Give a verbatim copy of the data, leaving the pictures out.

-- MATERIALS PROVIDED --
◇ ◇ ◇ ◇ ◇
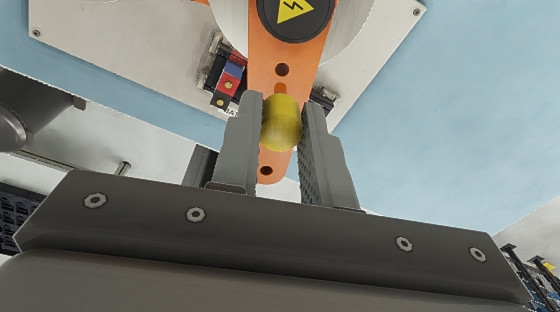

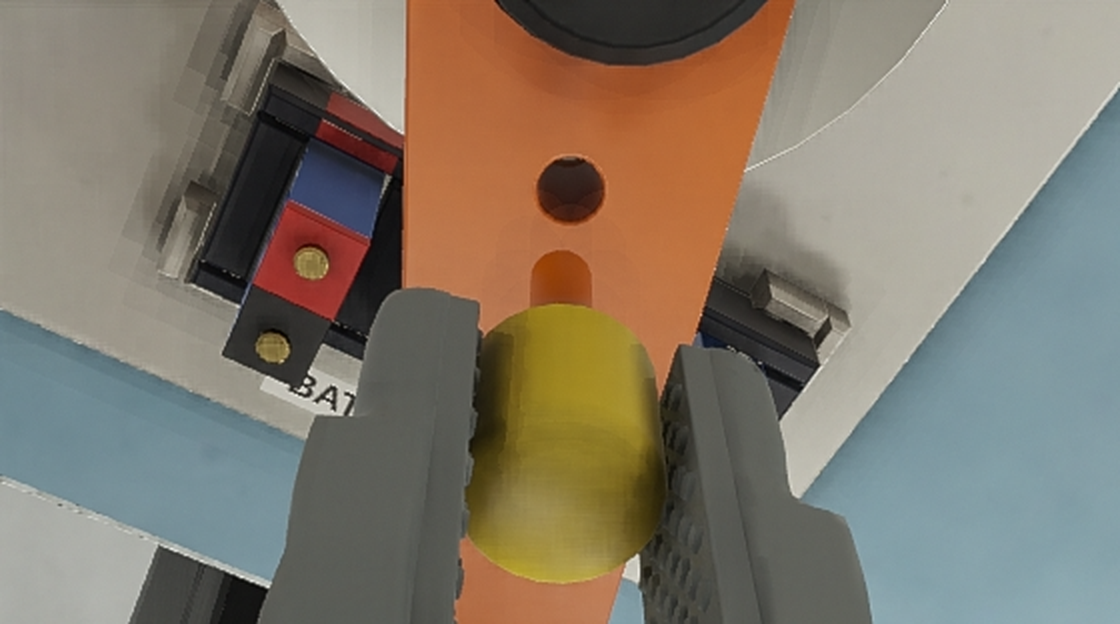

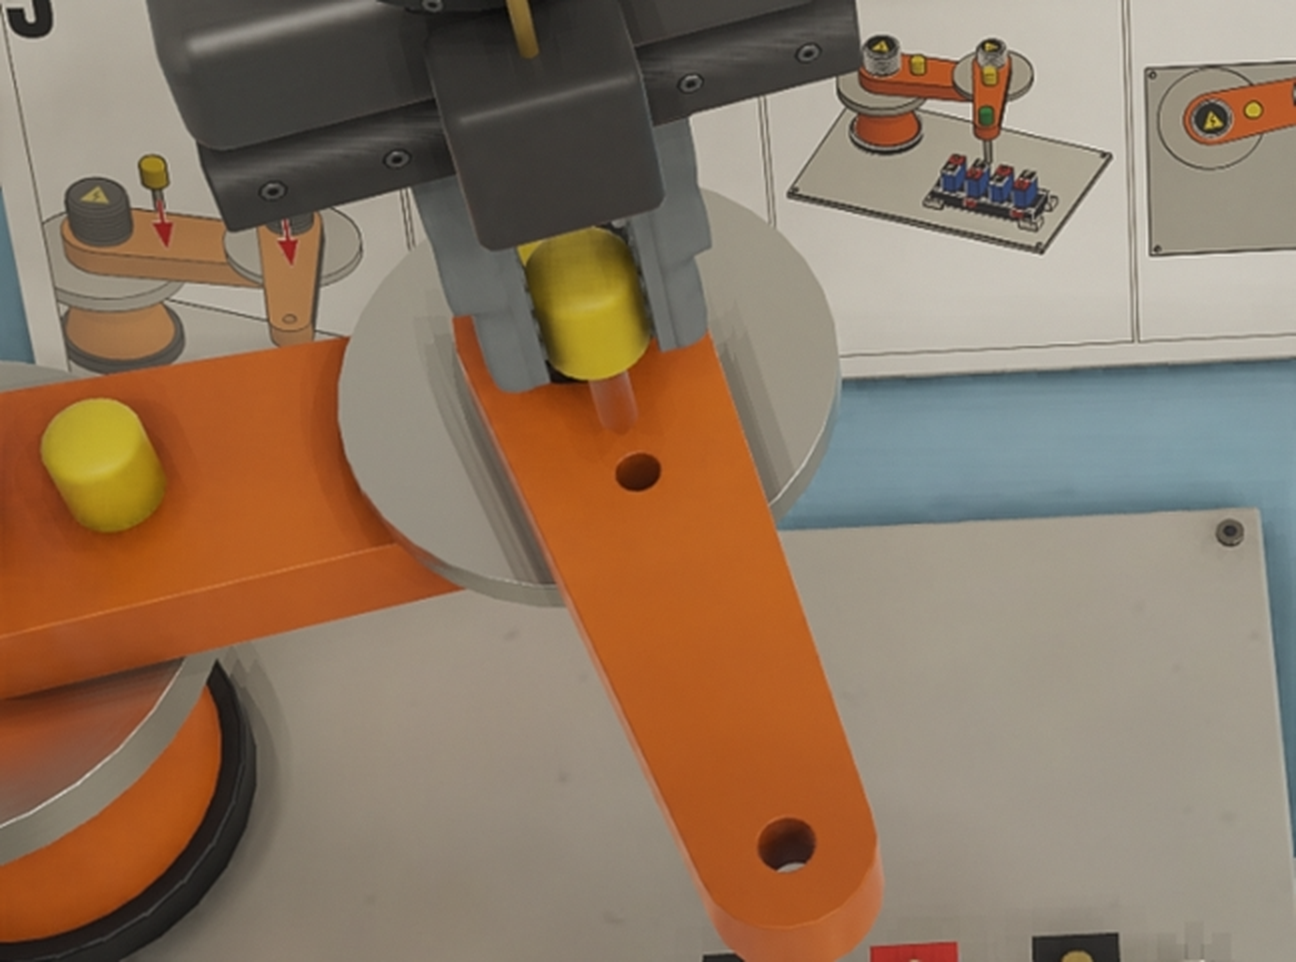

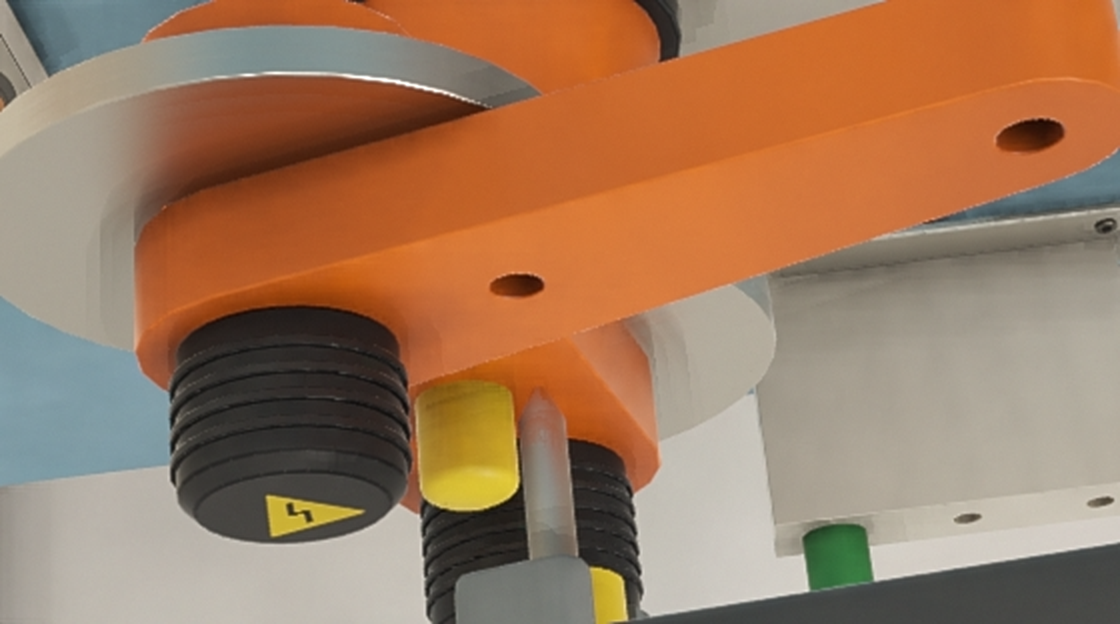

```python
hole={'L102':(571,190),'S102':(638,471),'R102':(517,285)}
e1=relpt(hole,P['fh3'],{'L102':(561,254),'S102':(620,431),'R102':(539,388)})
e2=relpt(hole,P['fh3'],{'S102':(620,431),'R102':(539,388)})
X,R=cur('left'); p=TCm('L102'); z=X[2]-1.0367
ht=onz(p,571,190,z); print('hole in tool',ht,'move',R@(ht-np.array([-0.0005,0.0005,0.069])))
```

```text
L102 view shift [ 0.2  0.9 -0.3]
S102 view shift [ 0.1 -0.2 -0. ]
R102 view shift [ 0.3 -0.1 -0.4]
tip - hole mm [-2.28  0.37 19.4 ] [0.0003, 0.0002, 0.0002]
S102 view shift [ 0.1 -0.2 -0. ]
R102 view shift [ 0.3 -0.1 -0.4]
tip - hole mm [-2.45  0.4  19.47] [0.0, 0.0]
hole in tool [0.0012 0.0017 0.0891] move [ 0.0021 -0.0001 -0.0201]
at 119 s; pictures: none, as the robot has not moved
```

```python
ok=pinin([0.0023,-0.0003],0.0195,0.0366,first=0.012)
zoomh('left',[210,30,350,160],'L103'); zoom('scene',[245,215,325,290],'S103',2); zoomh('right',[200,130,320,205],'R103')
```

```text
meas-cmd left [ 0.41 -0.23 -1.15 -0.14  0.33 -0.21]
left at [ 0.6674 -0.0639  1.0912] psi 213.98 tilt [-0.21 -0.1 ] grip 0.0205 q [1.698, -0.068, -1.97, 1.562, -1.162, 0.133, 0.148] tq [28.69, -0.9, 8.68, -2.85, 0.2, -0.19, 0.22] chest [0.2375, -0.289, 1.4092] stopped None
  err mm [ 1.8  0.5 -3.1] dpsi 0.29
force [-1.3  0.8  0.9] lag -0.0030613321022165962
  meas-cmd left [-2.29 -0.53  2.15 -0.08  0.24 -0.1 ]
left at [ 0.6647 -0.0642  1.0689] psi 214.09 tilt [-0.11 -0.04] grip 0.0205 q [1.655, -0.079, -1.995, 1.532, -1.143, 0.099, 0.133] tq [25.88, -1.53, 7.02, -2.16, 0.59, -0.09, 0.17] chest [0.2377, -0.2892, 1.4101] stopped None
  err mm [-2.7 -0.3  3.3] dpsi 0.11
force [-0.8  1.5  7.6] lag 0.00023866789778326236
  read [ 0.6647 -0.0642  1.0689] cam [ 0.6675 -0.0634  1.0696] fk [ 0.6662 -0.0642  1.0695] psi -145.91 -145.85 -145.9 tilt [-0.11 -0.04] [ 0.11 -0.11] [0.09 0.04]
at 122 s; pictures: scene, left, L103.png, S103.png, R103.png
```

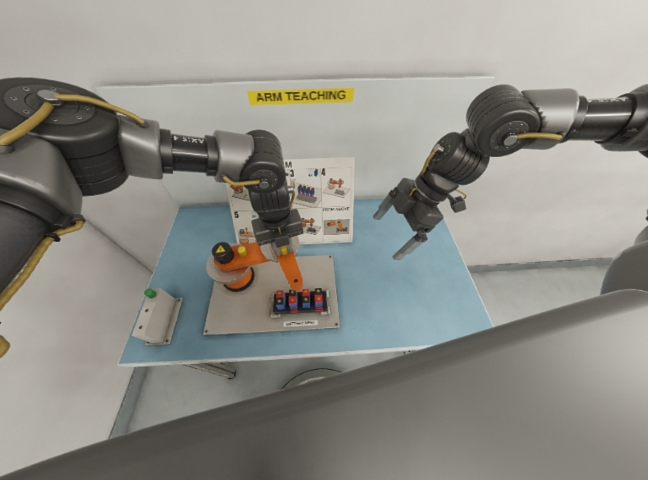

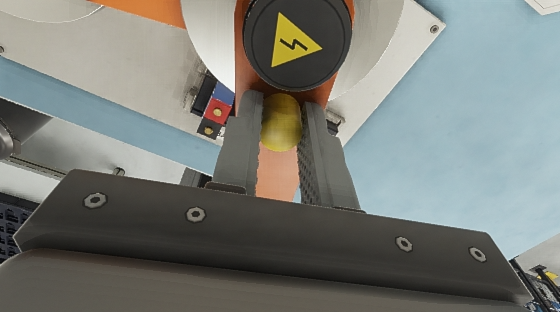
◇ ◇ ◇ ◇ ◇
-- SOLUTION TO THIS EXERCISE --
```python
hole={'L102':(571,190),'S102':(638,471),'R102':(517,285)}
e1=relpt(hole,P['fh3'],{'L102':(561,254),'S102':(620,431),'R102':(539,388)})
e2=relpt(hole,P['fh3'],{'S102':(620,431),'R102':(539,388)})
X,R=cur('left'); p=TCm('L102'); z=X[2]-1.0367
ht=onz(p,571,190,z); print('hole in tool',ht,'move',R@(ht-np.array([-0.0005,0.0005,0.069])))
```

```text
L102 view shift [ 0.2  0.9 -0.3]
S102 view shift [ 0.1 -0.2 -0. ]
R102 view shift [ 0.3 -0.1 -0.4]
tip - hole mm [-2.28  0.37 19.4 ] [0.0003, 0.0002, 0.0002]
S102 view shift [ 0.1 -0.2 -0. ]
R102 view shift [ 0.3 -0.1 -0.4]
tip - hole mm [-2.45  0.4  19.47] [0.0, 0.0]
hole in tool [0.0012 0.0017 0.0891] move [ 0.0021 -0.0001 -0.0201]
at 119 s; pictures: none, as the robot has not moved
```

```python
ok=pinin([0.0023,-0.0003],0.0195,0.0366,first=0.012)
zoomh('left',[210,30,350,160],'L103'); zoom('scene',[245,215,325,290],'S103',2); zoomh('right',[200,130,320,205],'R103')
```

```text
meas-cmd left [ 0.41 -0.23 -1.15 -0.14  0.33 -0.21]
left at [ 0.6674 -0.0639  1.0912] psi 213.98 tilt [-0.21 -0.1 ] grip 0.0205 q [1.698, -0.068, -1.97, 1.562, -1.162, 0.133, 0.148] tq [28.69, -0.9, 8.68, -2.85, 0.2, -0.19, 0.22] chest [0.2375, -0.289, 1.4092] stopped None
  err mm [ 1.8  0.5 -3.1] dpsi 0.29
force [-1.3  0.8  0.9] lag -0.0030613321022165962
  meas-cmd left [-2.29 -0.53  2.15 -0.08  0.24 -0.1 ]
left at [ 0.6647 -0.0642  1.0689] psi 214.09 tilt [-0.11 -0.04] grip 0.0205 q [1.655, -0.079, -1.995, 1.532, -1.143, 0.099, 0.133] tq [25.88, -1.53, 7.02, -2.16, 0.59, -0.09, 0.17] chest [0.2377, -0.2892, 1.4101] stopped None
  err mm [-2.7 -0.3  3.3] dpsi 0.11
force [-0.8  1.5  7.6] lag 0.00023866789778326236
  read [ 0.6647 -0.0642  1.0689] cam [ 0.6675 -0.0634  1.0696] fk [ 0.6662 -0.0642  1.0695] psi -145.91 -145.85 -145.9 tilt [-0.11 -0.04] [ 0.11 -0.11] [0.09 0.04]
at 122 s; pictures: scene, left, L103.png, S103.png, R103.png
```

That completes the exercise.